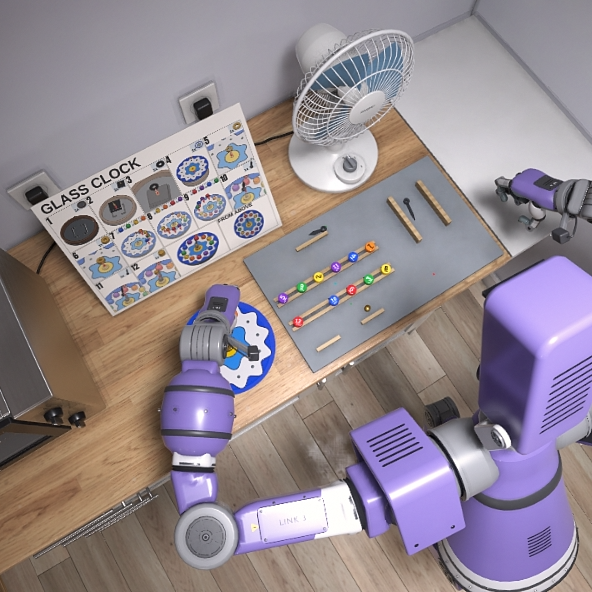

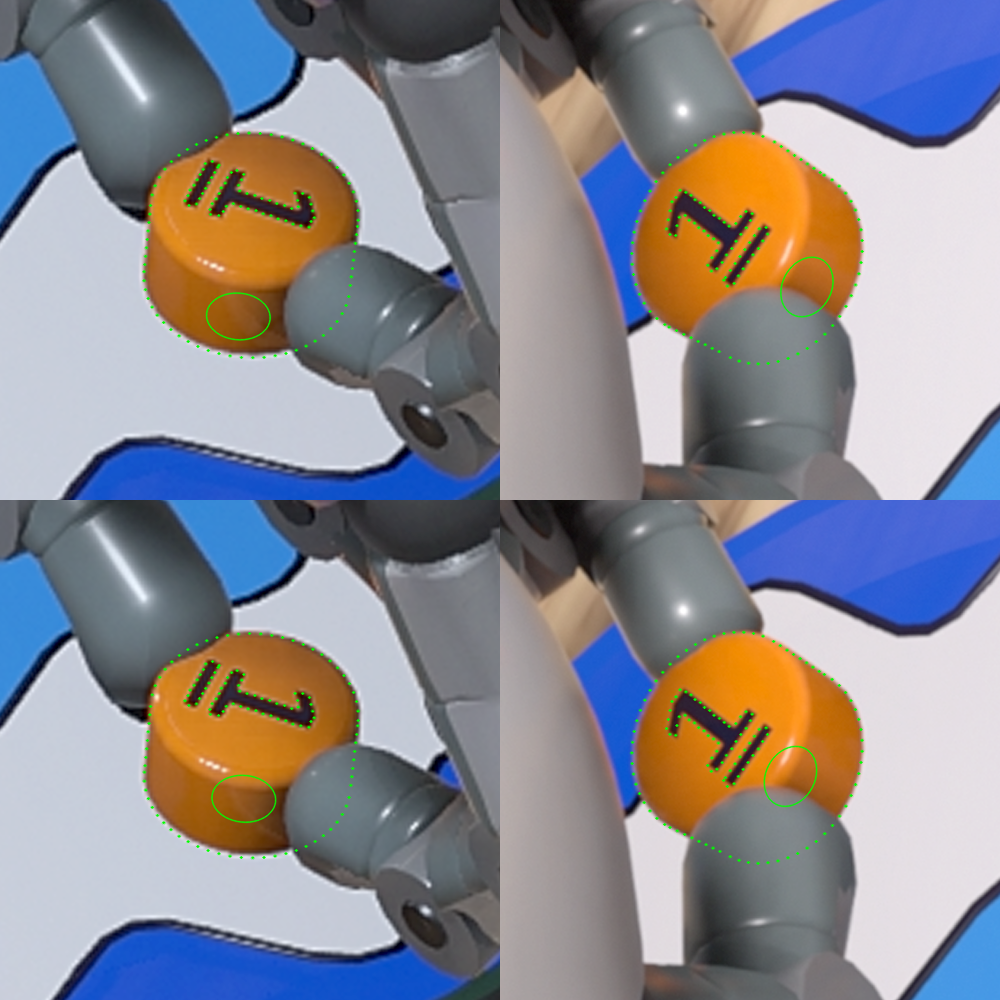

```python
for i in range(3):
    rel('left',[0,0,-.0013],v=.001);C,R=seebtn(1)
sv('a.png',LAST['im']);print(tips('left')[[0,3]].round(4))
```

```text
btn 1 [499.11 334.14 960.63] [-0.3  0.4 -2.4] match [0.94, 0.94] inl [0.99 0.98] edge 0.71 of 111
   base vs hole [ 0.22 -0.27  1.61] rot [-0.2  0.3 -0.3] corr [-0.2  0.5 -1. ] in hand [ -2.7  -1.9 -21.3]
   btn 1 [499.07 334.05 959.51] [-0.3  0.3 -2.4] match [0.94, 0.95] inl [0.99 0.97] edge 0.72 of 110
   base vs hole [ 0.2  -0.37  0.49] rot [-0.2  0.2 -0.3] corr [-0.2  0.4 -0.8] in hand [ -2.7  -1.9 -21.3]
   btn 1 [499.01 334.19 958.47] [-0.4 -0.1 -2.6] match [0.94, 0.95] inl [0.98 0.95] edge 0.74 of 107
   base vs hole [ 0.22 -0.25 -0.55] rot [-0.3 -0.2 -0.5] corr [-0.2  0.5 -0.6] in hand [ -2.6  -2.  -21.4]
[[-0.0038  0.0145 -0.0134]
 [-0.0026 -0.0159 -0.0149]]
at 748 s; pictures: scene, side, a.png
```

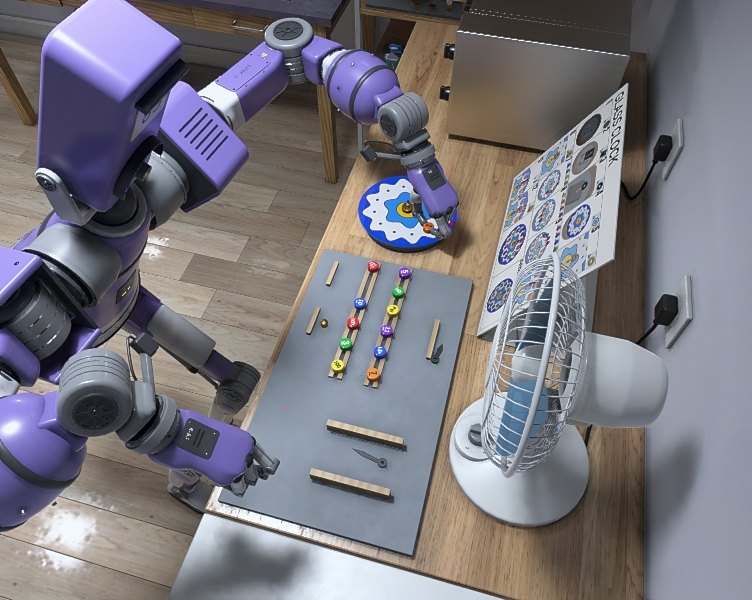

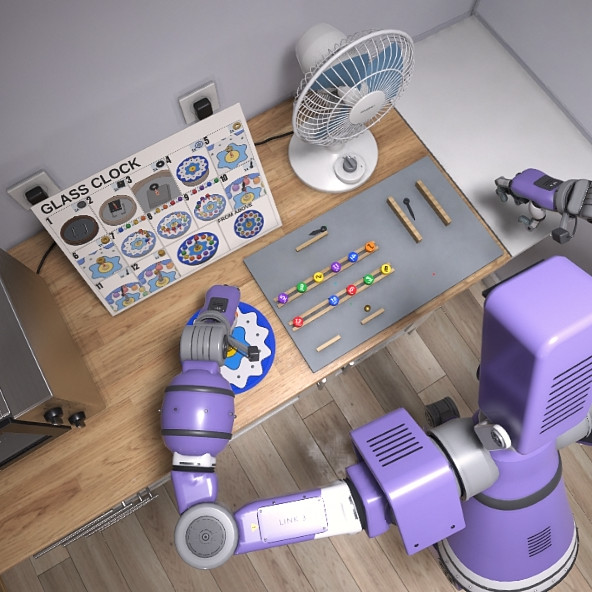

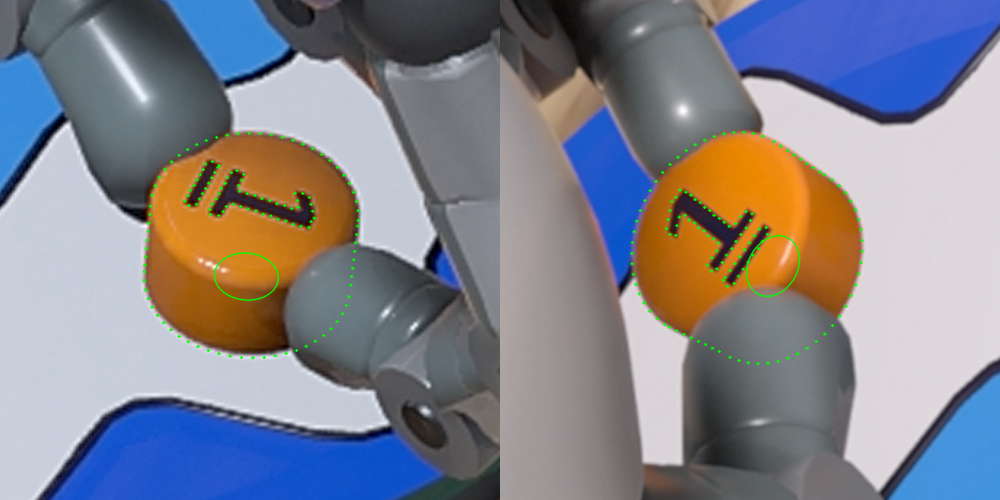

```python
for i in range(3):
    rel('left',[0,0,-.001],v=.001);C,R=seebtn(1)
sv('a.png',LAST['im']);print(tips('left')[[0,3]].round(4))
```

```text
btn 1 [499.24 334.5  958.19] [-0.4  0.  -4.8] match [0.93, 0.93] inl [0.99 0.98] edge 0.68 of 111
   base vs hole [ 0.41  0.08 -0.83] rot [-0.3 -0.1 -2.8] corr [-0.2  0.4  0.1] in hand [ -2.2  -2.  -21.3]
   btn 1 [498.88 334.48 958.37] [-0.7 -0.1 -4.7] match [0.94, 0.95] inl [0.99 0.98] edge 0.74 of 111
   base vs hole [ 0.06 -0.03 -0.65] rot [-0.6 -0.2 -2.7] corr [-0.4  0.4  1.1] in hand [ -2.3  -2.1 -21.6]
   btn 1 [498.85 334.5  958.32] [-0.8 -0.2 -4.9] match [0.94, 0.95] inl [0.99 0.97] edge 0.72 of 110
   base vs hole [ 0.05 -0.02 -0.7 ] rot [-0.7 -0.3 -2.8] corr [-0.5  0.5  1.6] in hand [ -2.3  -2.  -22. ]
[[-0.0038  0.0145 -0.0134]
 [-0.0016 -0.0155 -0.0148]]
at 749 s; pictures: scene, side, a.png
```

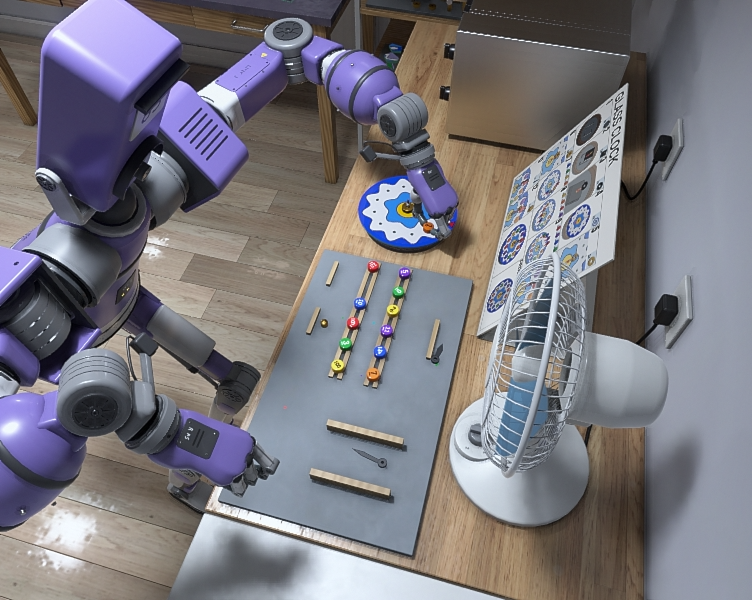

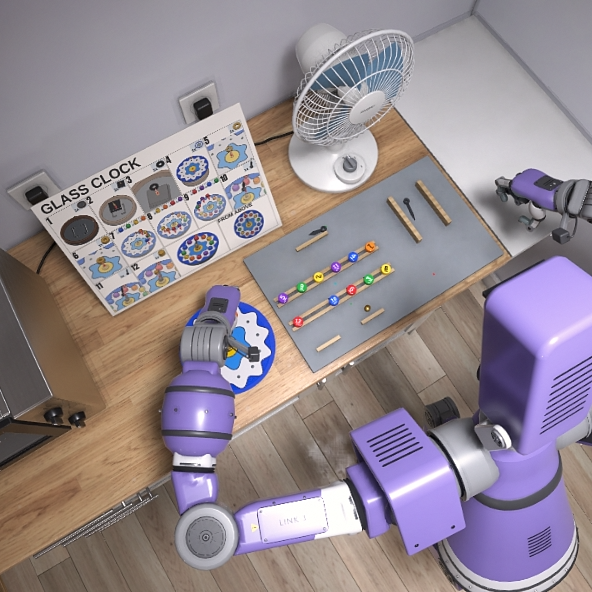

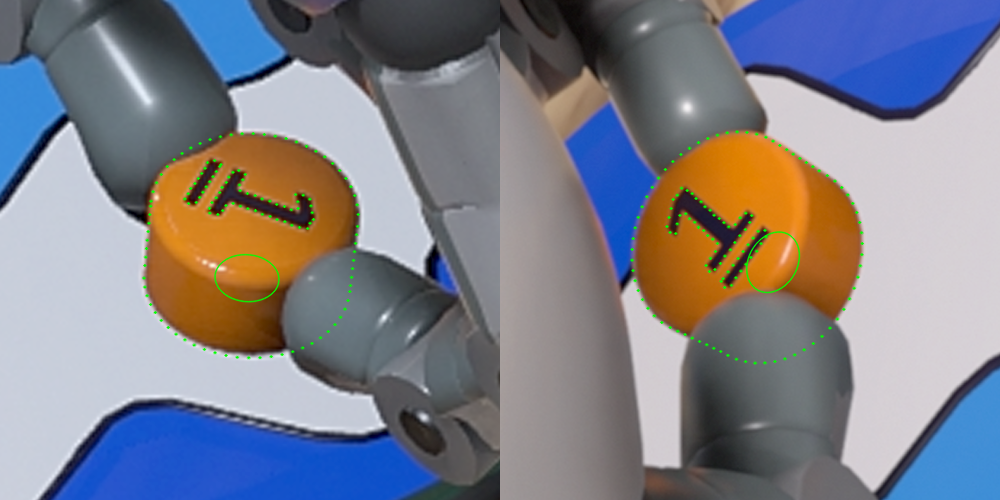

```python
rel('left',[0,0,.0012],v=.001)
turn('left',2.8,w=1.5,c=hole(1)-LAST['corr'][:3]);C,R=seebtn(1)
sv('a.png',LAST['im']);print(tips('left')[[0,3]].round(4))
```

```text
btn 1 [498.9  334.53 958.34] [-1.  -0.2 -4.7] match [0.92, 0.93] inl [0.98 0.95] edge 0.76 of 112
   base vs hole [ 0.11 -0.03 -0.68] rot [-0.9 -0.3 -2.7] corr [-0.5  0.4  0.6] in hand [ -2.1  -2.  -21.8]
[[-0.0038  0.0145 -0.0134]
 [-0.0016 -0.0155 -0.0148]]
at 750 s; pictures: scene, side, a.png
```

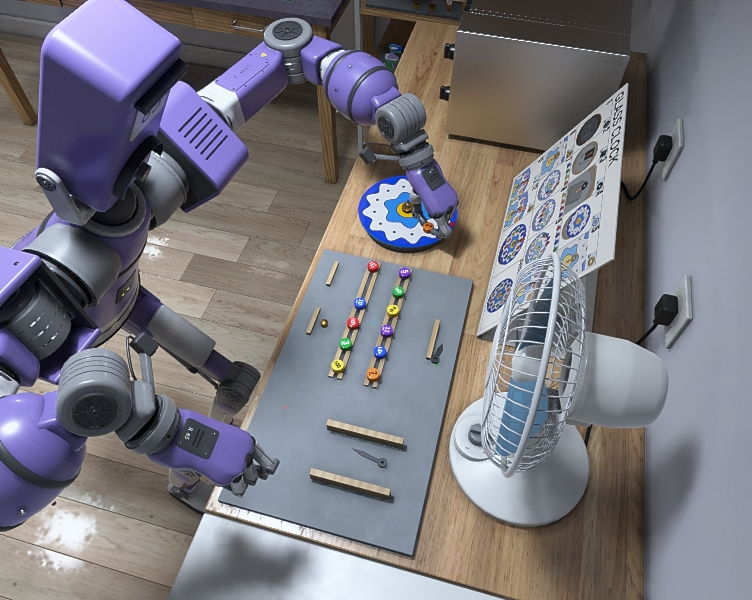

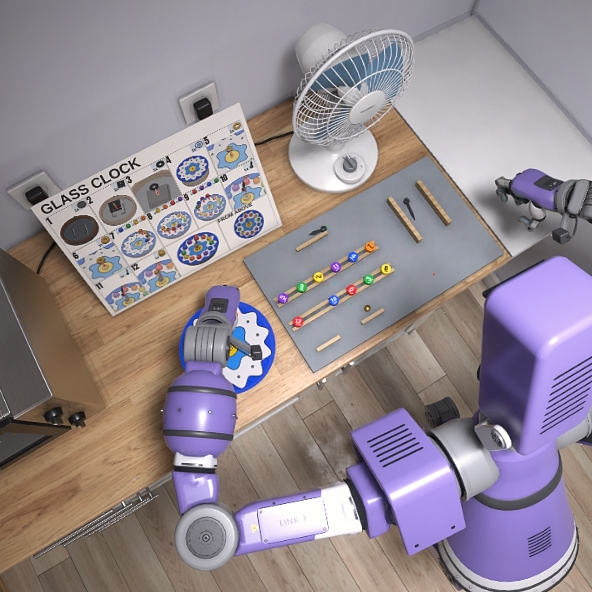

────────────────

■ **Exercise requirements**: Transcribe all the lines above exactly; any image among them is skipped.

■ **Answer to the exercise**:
```python
for i in range(3):
    rel('left',[0,0,-.0013],v=.001);C,R=seebtn(1)
sv('a.png',LAST['im']);print(tips('left')[[0,3]].round(4))
```

```text
btn 1 [499.11 334.14 960.63] [-0.3  0.4 -2.4] match [0.94, 0.94] inl [0.99 0.98] edge 0.71 of 111
   base vs hole [ 0.22 -0.27  1.61] rot [-0.2  0.3 -0.3] corr [-0.2  0.5 -1. ] in hand [ -2.7  -1.9 -21.3]
   btn 1 [499.07 334.05 959.51] [-0.3  0.3 -2.4] match [0.94, 0.95] inl [0.99 0.97] edge 0.72 of 110
   base vs hole [ 0.2  -0.37  0.49] rot [-0.2  0.2 -0.3] corr [-0.2  0.4 -0.8] in hand [ -2.7  -1.9 -21.3]
   btn 1 [499.01 334.19 958.47] [-0.4 -0.1 -2.6] match [0.94, 0.95] inl [0.98 0.95] edge 0.74 of 107
   base vs hole [ 0.22 -0.25 -0.55] rot [-0.3 -0.2 -0.5] corr [-0.2  0.5 -0.6] in hand [ -2.6  -2.  -21.4]
[[-0.0038  0.0145 -0.0134]
 [-0.0026 -0.0159 -0.0149]]
at 748 s; pictures: scene, side, a.png
```




```python
for i in range(3):
    rel('left',[0,0,-.001],v=.001);C,R=seebtn(1)
sv('a.png',LAST['im']);print(tips('left')[[0,3]].round(4))
```

```text
btn 1 [499.24 334.5  958.19] [-0.4  0.  -4.8] match [0.93, 0.93] inl [0.99 0.98] edge 0.68 of 111
   base vs hole [ 0.41  0.08 -0.83] rot [-0.3 -0.1 -2.8] corr [-0.2  0.4  0.1] in hand [ -2.2  -2.  -21.3]
   btn 1 [498.88 334.48 958.37] [-0.7 -0.1 -4.7] match [0.94, 0.95] inl [0.99 0.98] edge 0.74 of 111
   base vs hole [ 0.06 -0.03 -0.65] rot [-0.6 -0.2 -2.7] corr [-0.4  0.4  1.1] in hand [ -2.3  -2.1 -21.6]
   btn 1 [498.85 334.5  958.32] [-0.8 -0.2 -4.9] match [0.94, 0.95] inl [0.99 0.97] edge 0.72 of 110
   base vs hole [ 0.05 -0.02 -0.7 ] rot [-0.7 -0.3 -2.8] corr [-0.5  0.5  1.6] in hand [ -2.3  -2.  -22. ]
[[-0.0038  0.0145 -0.0134]
 [-0.0016 -0.0155 -0.0148]]
at 749 s; pictures: scene, side, a.png
```




```python
rel('left',[0,0,.0012],v=.001)
turn('left',2.8,w=1.5,c=hole(1)-LAST['corr'][:3]);C,R=seebtn(1)
sv('a.png',LAST['im']);print(tips('left')[[0,3]].round(4))
```

```text
btn 1 [498.9  334.53 958.34] [-1.  -0.2 -4.7] match [0.92, 0.93] inl [0.98 0.95] edge 0.76 of 112
   base vs hole [ 0.11 -0.03 -0.68] rot [-0.9 -0.3 -2.7] corr [-0.5  0.4  0.6] in hand [ -2.1  -2.  -21.8]
[[-0.0038  0.0145 -0.0134]
 [-0.0016 -0.0155 -0.0148]]
at 750 s; pictures: scene, side, a.png
```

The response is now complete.